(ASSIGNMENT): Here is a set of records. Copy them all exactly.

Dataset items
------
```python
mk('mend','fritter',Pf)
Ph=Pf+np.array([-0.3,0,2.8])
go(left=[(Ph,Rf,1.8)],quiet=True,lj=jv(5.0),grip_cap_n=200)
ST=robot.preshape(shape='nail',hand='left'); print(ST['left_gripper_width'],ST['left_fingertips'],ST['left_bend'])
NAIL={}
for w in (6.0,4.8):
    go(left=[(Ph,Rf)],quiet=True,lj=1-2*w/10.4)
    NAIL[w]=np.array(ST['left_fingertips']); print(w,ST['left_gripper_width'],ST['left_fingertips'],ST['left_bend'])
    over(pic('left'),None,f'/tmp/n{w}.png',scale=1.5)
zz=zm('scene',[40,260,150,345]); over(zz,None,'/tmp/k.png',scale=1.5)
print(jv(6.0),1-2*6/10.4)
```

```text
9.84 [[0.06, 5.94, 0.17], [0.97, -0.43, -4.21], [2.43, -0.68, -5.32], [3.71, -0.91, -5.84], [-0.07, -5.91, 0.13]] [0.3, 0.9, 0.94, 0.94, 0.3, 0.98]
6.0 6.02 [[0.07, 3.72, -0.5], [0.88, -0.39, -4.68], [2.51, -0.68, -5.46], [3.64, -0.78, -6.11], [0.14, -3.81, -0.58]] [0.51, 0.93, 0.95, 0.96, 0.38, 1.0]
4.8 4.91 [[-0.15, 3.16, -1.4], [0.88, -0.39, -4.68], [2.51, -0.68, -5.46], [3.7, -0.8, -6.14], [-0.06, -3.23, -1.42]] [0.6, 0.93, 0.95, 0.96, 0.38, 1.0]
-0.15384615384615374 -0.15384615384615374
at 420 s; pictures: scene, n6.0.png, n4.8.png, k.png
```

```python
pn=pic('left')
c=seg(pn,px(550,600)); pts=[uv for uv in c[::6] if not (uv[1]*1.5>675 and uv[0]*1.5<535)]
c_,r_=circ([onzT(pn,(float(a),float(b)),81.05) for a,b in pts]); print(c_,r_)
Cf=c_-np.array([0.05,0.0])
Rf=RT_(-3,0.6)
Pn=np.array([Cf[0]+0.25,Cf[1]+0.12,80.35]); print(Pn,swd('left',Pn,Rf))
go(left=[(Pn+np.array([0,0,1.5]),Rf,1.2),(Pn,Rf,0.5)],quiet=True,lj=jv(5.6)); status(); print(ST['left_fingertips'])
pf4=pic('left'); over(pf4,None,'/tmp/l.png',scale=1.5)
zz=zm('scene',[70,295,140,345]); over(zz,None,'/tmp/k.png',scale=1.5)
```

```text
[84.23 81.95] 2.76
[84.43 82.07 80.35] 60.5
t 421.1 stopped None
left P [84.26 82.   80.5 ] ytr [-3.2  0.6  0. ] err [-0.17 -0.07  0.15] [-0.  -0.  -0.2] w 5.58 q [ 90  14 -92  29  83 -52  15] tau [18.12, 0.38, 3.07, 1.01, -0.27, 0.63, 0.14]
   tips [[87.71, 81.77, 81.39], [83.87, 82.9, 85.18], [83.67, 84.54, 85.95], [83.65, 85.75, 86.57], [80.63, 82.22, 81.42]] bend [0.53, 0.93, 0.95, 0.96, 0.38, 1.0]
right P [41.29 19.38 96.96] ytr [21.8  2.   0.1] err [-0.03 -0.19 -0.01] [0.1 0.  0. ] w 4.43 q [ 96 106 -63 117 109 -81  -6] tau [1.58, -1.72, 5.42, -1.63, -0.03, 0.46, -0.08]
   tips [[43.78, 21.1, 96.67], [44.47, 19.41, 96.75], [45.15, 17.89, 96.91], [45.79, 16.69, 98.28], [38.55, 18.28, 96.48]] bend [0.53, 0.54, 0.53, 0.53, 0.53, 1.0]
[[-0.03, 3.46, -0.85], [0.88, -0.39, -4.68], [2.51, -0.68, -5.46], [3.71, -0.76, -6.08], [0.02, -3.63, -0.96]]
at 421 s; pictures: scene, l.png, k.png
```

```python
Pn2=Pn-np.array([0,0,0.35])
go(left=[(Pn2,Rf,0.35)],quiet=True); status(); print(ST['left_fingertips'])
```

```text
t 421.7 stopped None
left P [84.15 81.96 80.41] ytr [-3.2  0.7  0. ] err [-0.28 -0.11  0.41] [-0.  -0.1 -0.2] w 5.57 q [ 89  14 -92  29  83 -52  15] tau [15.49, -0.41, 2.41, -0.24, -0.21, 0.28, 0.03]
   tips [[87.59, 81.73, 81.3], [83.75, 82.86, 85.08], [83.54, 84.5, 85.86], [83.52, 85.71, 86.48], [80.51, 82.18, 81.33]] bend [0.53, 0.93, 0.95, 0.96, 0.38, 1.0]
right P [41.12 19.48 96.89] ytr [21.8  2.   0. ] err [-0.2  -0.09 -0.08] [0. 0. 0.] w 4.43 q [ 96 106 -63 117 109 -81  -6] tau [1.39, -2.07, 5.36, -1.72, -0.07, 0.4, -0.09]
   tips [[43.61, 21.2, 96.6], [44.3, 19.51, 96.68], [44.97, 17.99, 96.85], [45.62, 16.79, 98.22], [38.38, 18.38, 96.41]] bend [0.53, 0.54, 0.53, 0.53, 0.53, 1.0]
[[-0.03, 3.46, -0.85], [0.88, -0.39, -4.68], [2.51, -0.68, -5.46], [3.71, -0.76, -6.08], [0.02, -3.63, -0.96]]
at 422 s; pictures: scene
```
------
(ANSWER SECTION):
```python
mk('mend','fritter',Pf)
Ph=Pf+np.array([-0.3,0,2.8])
go(left=[(Ph,Rf,1.8)],quiet=True,lj=jv(5.0),grip_cap_n=200)
ST=robot.preshape(shape='nail',hand='left'); print(ST['left_gripper_width'],ST['left_fingertips'],ST['left_bend'])
NAIL={}
for w in (6.0,4.8):
    go(left=[(Ph,Rf)],quiet=True,lj=1-2*w/10.4)
    NAIL[w]=np.array(ST['left_fingertips']); print(w,ST['left_gripper_width'],ST['left_fingertips'],ST['left_bend'])
    over(pic('left'),None,f'/tmp/n{w}.png',scale=1.5)
zz=zm('scene',[40,260,150,345]); over(zz,None,'/tmp/k.png',scale=1.5)
print(jv(6.0),1-2*6/10.4)
```

```text
9.84 [[0.06, 5.94, 0.17], [0.97, -0.43, -4.21], [2.43, -0.68, -5.32], [3.71, -0.91, -5.84], [-0.07, -5.91, 0.13]] [0.3, 0.9, 0.94, 0.94, 0.3, 0.98]
6.0 6.02 [[0.07, 3.72, -0.5], [0.88, -0.39, -4.68], [2.51, -0.68, -5.46], [3.64, -0.78, -6.11], [0.14, -3.81, -0.58]] [0.51, 0.93, 0.95, 0.96, 0.38, 1.0]
4.8 4.91 [[-0.15, 3.16, -1.4], [0.88, -0.39, -4.68], [2.51, -0.68, -5.46], [3.7, -0.8, -6.14], [-0.06, -3.23, -1.42]] [0.6, 0.93, 0.95, 0.96, 0.38, 1.0]
-0.15384615384615374 -0.15384615384615374
at 420 s; pictures: scene, n6.0.png, n4.8.png, k.png
```

```python
pn=pic('left')
c=seg(pn,px(550,600)); pts=[uv for uv in c[::6] if not (uv[1]*1.5>675 and uv[0]*1.5<535)]
c_,r_=circ([onzT(pn,(float(a),float(b)),81.05) for a,b in pts]); print(c_,r_)
Cf=c_-np.array([0.05,0.0])
Rf=RT_(-3,0.6)
Pn=np.array([Cf[0]+0.25,Cf[1]+0.12,80.35]); print(Pn,swd('left',Pn,Rf))
go(left=[(Pn+np.array([0,0,1.5]),Rf,1.2),(Pn,Rf,0.5)],quiet=True,lj=jv(5.6)); status(); print(ST['left_fingertips'])
pf4=pic('left'); over(pf4,None,'/tmp/l.png',scale=1.5)
zz=zm('scene',[70,295,140,345]); over(zz,None,'/tmp/k.png',scale=1.5)
```

```text
[84.23 81.95] 2.76
[84.43 82.07 80.35] 60.5
t 421.1 stopped None
left P [84.26 82.   80.5 ] ytr [-3.2  0.6  0. ] err [-0.17 -0.07  0.15] [-0.  -0.  -0.2] w 5.58 q [ 90  14 -92  29  83 -52  15] tau [18.12, 0.38, 3.07, 1.01, -0.27, 0.63, 0.14]
   tips [[87.71, 81.77, 81.39], [83.87, 82.9, 85.18], [83.67, 84.54, 85.95], [83.65, 85.75, 86.57], [80.63, 82.22, 81.42]] bend [0.53, 0.93, 0.95, 0.96, 0.38, 1.0]
right P [41.29 19.38 96.96] ytr [21.8  2.   0.1] err [-0.03 -0.19 -0.01] [0.1 0.  0. ] w 4.43 q [ 96 106 -63 117 109 -81  -6] tau [1.58, -1.72, 5.42, -1.63, -0.03, 0.46, -0.08]
   tips [[43.78, 21.1, 96.67], [44.47, 19.41, 96.75], [45.15, 17.89, 96.91], [45.79, 16.69, 98.28], [38.55, 18.28, 96.48]] bend [0.53, 0.54, 0.53, 0.53, 0.53, 1.0]
[[-0.03, 3.46, -0.85], [0.88, -0.39, -4.68], [2.51, -0.68, -5.46], [3.71, -0.76, -6.08], [0.02, -3.63, -0.96]]
at 421 s; pictures: scene, l.png, k.png
```

```python
Pn2=Pn-np.array([0,0,0.35])
go(left=[(Pn2,Rf,0.35)],quiet=True); status(); print(ST['left_fingertips'])
```

```text
t 421.7 stopped None
left P [84.15 81.96 80.41] ytr [-3.2  0.7  0. ] err [-0.28 -0.11  0.41] [-0.  -0.1 -0.2] w 5.57 q [ 89  14 -92  29  83 -52  15] tau [15.49, -0.41, 2.41, -0.24, -0.21, 0.28, 0.03]
   tips [[87.59, 81.73, 81.3], [83.75, 82.86, 85.08], [83.54, 84.5, 85.86], [83.52, 85.71, 86.48], [80.51, 82.18, 81.33]] bend [0.53, 0.93, 0.95, 0.96, 0.38, 1.0]
right P [41.12 19.48 96.89] ytr [21.8  2.   0. ] err [-0.2  -0.09 -0.08] [0. 0. 0.] w 4.43 q [ 96 106 -63 117 109 -81  -6] tau [1.39, -2.07, 5.36, -1.72, -0.07, 0.4, -0.09]
   tips [[43.61, 21.2, 96.6], [44.3, 19.51, 96.68], [44.97, 17.99, 96.85], [45.62, 16.79, 98.22], [38.38, 18.38, 96.41]] bend [0.53, 0.54, 0.53, 0.53, 0.53, 1.0]
[[-0.03, 3.46, -0.85], [0.88, -0.39, -4.68], [2.51, -0.68, -5.46], [3.71, -0.76, -6.08], [0.02, -3.63, -0.96]]
at 422 s; pictures: scene
```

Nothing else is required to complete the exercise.